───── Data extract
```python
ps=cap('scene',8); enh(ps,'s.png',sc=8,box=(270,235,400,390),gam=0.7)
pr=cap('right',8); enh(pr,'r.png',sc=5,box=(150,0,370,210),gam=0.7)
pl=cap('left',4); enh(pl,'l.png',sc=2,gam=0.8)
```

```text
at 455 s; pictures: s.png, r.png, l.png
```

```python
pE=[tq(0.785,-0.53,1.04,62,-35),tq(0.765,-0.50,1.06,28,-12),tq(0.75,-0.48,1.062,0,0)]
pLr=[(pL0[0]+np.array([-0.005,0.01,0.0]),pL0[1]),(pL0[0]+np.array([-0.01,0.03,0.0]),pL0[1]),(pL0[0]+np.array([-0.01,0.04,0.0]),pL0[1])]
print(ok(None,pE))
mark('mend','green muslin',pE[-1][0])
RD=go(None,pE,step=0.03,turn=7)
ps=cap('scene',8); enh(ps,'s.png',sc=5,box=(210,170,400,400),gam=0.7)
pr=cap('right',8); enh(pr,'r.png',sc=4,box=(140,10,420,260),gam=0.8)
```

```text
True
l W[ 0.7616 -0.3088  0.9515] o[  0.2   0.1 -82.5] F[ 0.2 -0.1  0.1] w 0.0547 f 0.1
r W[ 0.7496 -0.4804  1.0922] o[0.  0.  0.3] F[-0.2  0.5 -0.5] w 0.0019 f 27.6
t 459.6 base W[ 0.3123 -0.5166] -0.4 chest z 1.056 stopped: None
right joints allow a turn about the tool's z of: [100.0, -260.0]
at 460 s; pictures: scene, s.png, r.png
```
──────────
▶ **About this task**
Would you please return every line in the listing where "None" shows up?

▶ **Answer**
print(ok(None,pE))
RD=go(None,pE,step=0.03,turn=7)
t 459.6 base W[ 0.3123 -0.5166] -0.4 chest z 1.056 stopped: None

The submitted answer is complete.